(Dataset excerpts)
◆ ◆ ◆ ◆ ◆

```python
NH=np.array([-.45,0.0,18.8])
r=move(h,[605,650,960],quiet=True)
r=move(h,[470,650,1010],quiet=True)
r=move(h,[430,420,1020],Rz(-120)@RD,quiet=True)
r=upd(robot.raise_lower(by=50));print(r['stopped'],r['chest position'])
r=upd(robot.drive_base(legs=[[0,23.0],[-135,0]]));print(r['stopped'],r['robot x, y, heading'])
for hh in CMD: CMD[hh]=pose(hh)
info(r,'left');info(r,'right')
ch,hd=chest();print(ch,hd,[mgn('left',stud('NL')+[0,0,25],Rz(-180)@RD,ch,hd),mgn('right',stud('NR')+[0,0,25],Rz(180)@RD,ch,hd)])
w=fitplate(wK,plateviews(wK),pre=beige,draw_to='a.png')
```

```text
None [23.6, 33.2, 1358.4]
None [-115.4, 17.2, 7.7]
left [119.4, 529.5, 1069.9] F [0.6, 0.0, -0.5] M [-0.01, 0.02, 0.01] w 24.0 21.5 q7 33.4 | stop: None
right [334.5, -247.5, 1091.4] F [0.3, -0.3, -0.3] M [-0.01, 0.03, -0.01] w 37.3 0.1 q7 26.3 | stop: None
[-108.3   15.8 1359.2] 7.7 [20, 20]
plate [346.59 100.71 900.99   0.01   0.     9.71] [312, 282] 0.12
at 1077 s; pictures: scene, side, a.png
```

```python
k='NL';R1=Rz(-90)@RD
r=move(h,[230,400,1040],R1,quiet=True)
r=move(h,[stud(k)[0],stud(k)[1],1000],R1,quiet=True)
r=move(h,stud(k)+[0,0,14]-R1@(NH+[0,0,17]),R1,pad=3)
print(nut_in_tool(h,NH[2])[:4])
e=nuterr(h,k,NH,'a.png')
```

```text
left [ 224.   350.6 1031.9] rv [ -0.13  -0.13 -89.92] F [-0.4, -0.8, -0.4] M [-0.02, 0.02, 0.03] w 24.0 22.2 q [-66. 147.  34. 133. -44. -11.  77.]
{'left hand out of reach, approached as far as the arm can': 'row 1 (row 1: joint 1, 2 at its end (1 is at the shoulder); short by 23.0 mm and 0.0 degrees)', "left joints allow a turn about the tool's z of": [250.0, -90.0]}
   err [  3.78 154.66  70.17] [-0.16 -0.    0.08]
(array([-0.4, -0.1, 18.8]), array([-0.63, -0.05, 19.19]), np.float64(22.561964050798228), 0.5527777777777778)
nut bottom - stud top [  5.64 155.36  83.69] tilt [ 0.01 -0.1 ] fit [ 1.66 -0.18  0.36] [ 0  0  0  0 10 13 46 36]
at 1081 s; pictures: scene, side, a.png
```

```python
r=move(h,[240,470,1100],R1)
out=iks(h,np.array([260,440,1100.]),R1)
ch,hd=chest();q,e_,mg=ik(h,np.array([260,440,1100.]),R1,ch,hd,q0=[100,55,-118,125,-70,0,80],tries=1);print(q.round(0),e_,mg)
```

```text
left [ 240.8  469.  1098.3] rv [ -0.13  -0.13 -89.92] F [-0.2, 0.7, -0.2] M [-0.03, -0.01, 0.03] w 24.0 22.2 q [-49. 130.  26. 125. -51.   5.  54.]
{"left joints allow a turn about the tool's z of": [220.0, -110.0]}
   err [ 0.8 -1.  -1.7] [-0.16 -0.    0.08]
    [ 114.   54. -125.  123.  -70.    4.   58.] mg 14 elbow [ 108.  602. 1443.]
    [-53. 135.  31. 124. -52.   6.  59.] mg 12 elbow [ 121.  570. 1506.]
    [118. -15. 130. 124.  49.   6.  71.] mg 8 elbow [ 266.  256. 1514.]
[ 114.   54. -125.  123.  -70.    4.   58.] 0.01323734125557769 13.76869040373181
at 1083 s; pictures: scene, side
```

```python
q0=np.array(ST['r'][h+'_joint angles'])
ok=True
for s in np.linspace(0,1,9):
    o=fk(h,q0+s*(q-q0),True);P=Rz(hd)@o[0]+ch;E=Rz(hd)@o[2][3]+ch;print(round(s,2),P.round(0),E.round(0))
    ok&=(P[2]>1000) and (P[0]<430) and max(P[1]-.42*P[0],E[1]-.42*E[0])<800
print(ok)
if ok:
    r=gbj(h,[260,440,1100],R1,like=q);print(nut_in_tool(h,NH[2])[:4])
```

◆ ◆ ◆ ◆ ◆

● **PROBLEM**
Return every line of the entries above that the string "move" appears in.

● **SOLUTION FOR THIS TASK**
r=move(h,[605,650,960],quiet=True)
r=move(h,[470,650,1010],quiet=True)
r=move(h,[430,420,1020],Rz(-120)@RD,quiet=True)
r=move(h,[230,400,1040],R1,quiet=True)
r=move(h,[stud(k)[0],stud(k)[1],1000],R1,quiet=True)
r=move(h,stud(k)+[0,0,14]-R1@(NH+[0,0,17]),R1,pad=3)
r=move(h,[240,470,1100],R1)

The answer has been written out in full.